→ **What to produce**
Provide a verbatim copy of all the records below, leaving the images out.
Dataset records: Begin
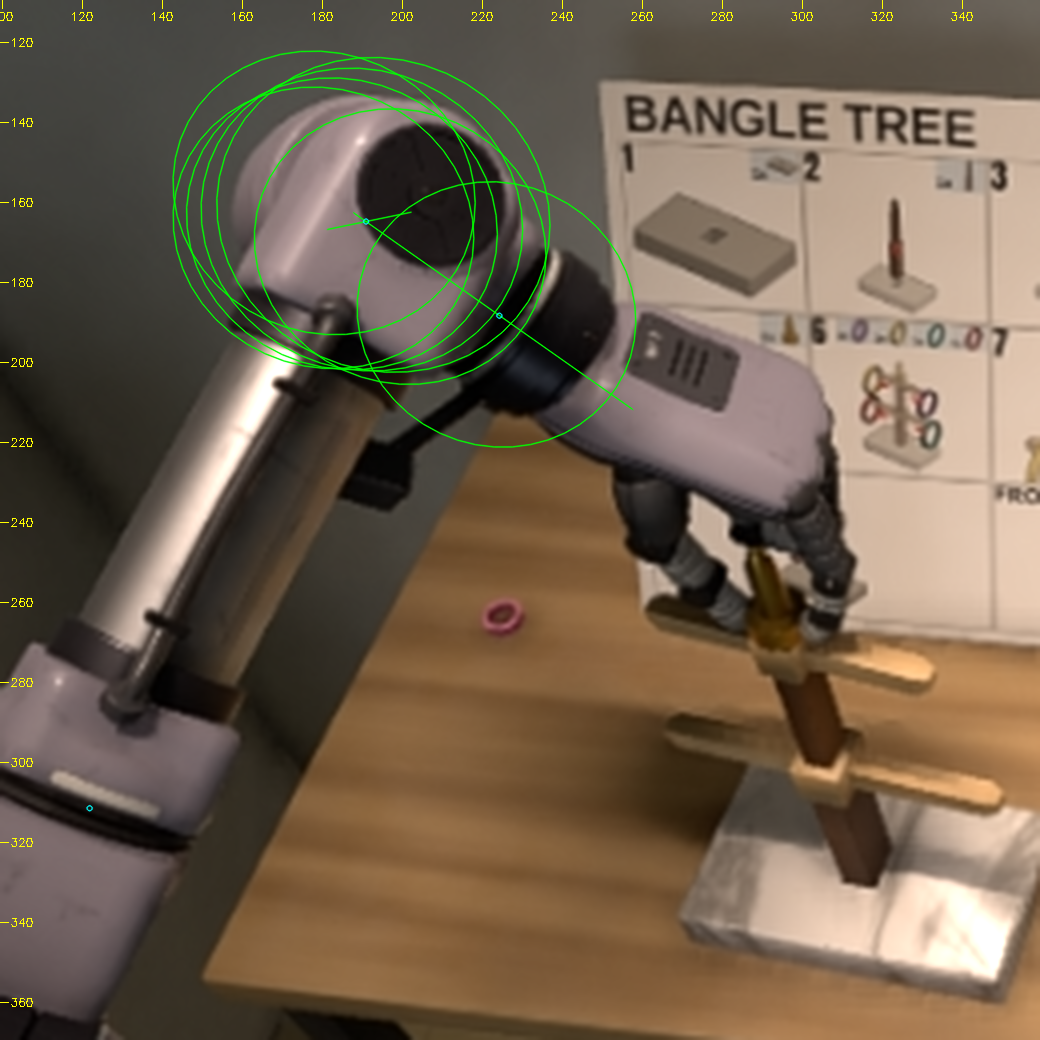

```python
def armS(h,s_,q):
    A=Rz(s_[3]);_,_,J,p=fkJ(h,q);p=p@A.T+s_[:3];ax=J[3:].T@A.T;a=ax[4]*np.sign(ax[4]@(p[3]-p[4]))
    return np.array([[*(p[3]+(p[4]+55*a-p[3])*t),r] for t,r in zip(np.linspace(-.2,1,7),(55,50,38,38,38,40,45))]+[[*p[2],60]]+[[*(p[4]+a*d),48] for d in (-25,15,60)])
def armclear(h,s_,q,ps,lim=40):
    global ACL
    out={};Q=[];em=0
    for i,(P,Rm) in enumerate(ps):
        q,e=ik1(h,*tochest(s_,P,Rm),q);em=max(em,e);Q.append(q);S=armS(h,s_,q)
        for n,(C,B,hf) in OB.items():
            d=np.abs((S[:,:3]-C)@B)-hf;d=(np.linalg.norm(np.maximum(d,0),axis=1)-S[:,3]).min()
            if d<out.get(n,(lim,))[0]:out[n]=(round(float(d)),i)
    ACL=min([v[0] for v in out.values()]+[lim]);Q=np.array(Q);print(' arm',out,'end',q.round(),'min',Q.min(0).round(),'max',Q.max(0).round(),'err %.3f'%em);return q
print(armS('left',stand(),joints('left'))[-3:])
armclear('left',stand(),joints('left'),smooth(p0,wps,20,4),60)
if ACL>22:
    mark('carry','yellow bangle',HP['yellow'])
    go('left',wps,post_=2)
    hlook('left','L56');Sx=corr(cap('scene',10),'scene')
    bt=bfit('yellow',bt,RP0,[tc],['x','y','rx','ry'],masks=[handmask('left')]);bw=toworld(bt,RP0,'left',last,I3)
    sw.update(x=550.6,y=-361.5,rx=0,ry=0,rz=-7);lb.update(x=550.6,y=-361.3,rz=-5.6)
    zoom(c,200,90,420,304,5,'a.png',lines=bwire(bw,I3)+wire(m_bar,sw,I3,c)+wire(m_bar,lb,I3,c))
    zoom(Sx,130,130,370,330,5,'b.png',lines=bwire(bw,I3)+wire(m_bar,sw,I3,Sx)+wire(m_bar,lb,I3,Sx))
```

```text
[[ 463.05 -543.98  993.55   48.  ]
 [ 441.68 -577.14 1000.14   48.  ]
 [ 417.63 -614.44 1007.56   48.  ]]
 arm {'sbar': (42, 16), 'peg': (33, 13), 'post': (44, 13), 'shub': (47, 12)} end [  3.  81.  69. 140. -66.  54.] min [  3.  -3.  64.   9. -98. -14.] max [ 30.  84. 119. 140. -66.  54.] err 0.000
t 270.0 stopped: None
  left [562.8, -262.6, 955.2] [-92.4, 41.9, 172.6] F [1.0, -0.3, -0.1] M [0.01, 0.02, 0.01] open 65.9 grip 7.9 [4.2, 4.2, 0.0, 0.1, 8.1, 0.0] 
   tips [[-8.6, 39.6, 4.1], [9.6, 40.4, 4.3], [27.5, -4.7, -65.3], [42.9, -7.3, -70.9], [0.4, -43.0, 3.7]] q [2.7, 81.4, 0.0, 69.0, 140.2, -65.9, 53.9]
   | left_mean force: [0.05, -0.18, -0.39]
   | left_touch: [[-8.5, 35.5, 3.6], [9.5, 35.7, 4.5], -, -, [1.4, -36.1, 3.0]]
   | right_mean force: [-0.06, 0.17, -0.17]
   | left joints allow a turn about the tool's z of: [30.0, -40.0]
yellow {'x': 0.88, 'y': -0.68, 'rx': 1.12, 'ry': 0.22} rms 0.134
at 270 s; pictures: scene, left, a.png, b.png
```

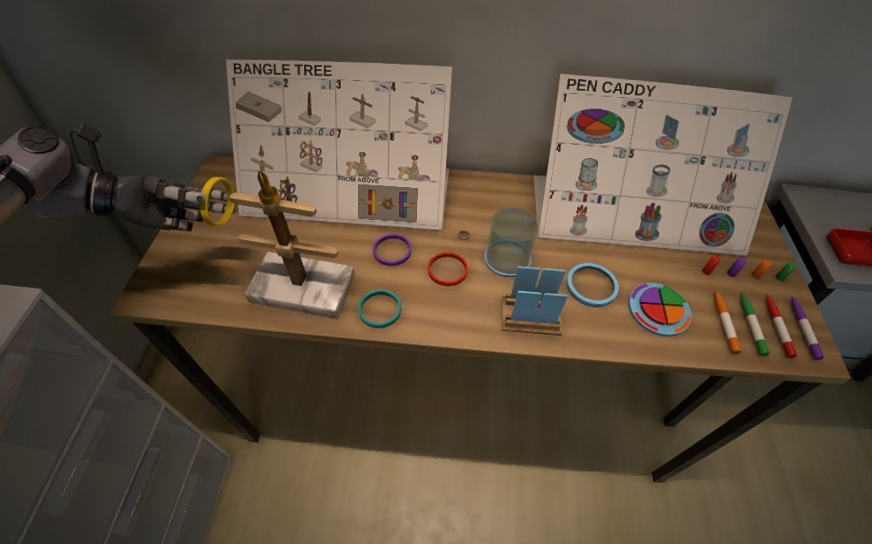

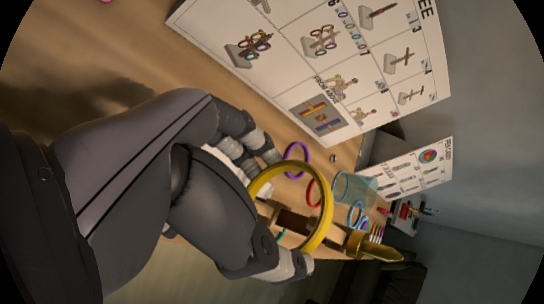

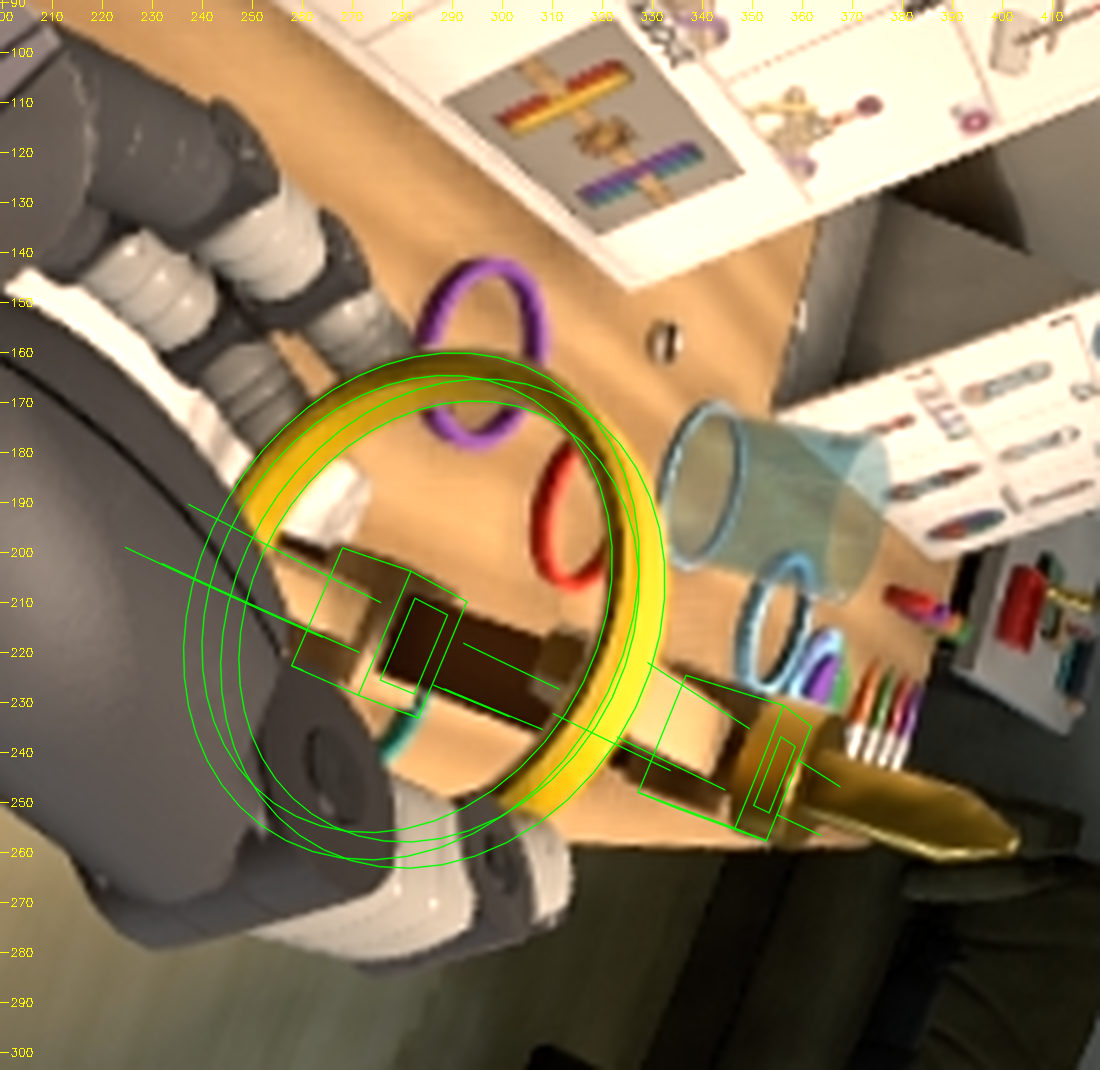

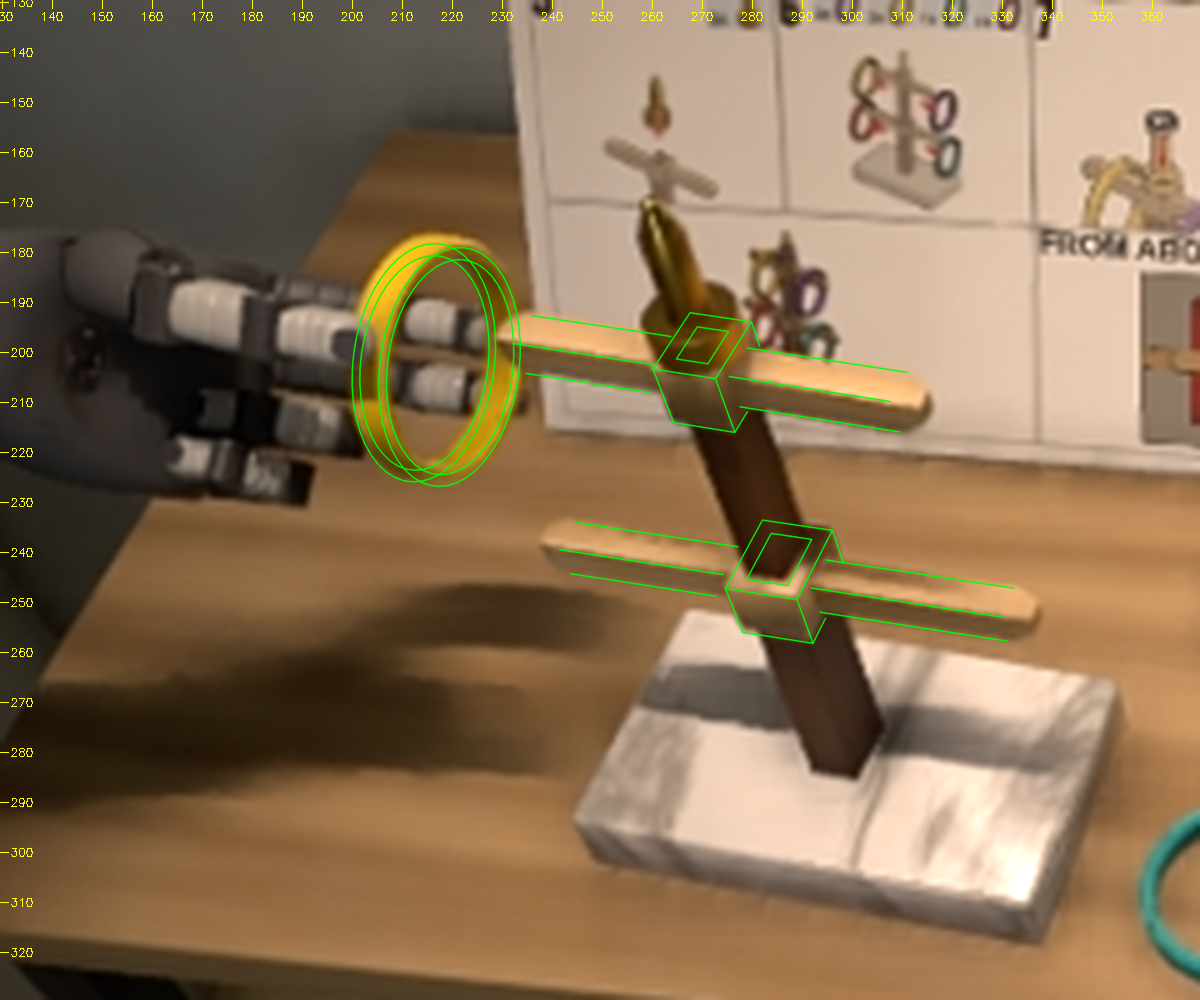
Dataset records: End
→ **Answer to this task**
```python
def armS(h,s_,q):
    A=Rz(s_[3]);_,_,J,p=fkJ(h,q);p=p@A.T+s_[:3];ax=J[3:].T@A.T;a=ax[4]*np.sign(ax[4]@(p[3]-p[4]))
    return np.array([[*(p[3]+(p[4]+55*a-p[3])*t),r] for t,r in zip(np.linspace(-.2,1,7),(55,50,38,38,38,40,45))]+[[*p[2],60]]+[[*(p[4]+a*d),48] for d in (-25,15,60)])
def armclear(h,s_,q,ps,lim=40):
    global ACL
    out={};Q=[];em=0
    for i,(P,Rm) in enumerate(ps):
        q,e=ik1(h,*tochest(s_,P,Rm),q);em=max(em,e);Q.append(q);S=armS(h,s_,q)
        for n,(C,B,hf) in OB.items():
            d=np.abs((S[:,:3]-C)@B)-hf;d=(np.linalg.norm(np.maximum(d,0),axis=1)-S[:,3]).min()
            if d<out.get(n,(lim,))[0]:out[n]=(round(float(d)),i)
    ACL=min([v[0] for v in out.values()]+[lim]);Q=np.array(Q);print(' arm',out,'end',q.round(),'min',Q.min(0).round(),'max',Q.max(0).round(),'err %.3f'%em);return q
print(armS('left',stand(),joints('left'))[-3:])
armclear('left',stand(),joints('left'),smooth(p0,wps,20,4),60)
if ACL>22:
    mark('carry','yellow bangle',HP['yellow'])
    go('left',wps,post_=2)
    hlook('left','L56');Sx=corr(cap('scene',10),'scene')
    bt=bfit('yellow',bt,RP0,[tc],['x','y','rx','ry'],masks=[handmask('left')]);bw=toworld(bt,RP0,'left',last,I3)
    sw.update(x=550.6,y=-361.5,rx=0,ry=0,rz=-7);lb.update(x=550.6,y=-361.3,rz=-5.6)
    zoom(c,200,90,420,304,5,'a.png',lines=bwire(bw,I3)+wire(m_bar,sw,I3,c)+wire(m_bar,lb,I3,c))
    zoom(Sx,130,130,370,330,5,'b.png',lines=bwire(bw,I3)+wire(m_bar,sw,I3,Sx)+wire(m_bar,lb,I3,Sx))
```

```text
[[ 463.05 -543.98  993.55   48.  ]
 [ 441.68 -577.14 1000.14   48.  ]
 [ 417.63 -614.44 1007.56   48.  ]]
 arm {'sbar': (42, 16), 'peg': (33, 13), 'post': (44, 13), 'shub': (47, 12)} end [  3.  81.  69. 140. -66.  54.] min [  3.  -3.  64.   9. -98. -14.] max [ 30.  84. 119. 140. -66.  54.] err 0.000
t 270.0 stopped: None
  left [562.8, -262.6, 955.2] [-92.4, 41.9, 172.6] F [1.0, -0.3, -0.1] M [0.01, 0.02, 0.01] open 65.9 grip 7.9 [4.2, 4.2, 0.0, 0.1, 8.1, 0.0] 
   tips [[-8.6, 39.6, 4.1], [9.6, 40.4, 4.3], [27.5, -4.7, -65.3], [42.9, -7.3, -70.9], [0.4, -43.0, 3.7]] q [2.7, 81.4, 0.0, 69.0, 140.2, -65.9, 53.9]
   | left_mean force: [0.05, -0.18, -0.39]
   | left_touch: [[-8.5, 35.5, 3.6], [9.5, 35.7, 4.5], -, -, [1.4, -36.1, 3.0]]
   | right_mean force: [-0.06, 0.17, -0.17]
   | left joints allow a turn about the tool's z of: [30.0, -40.0]
yellow {'x': 0.88, 'y': -0.68, 'rx': 1.12, 'ry': 0.22} rms 0.134
at 270 s; pictures: scene, left, a.png, b.png
```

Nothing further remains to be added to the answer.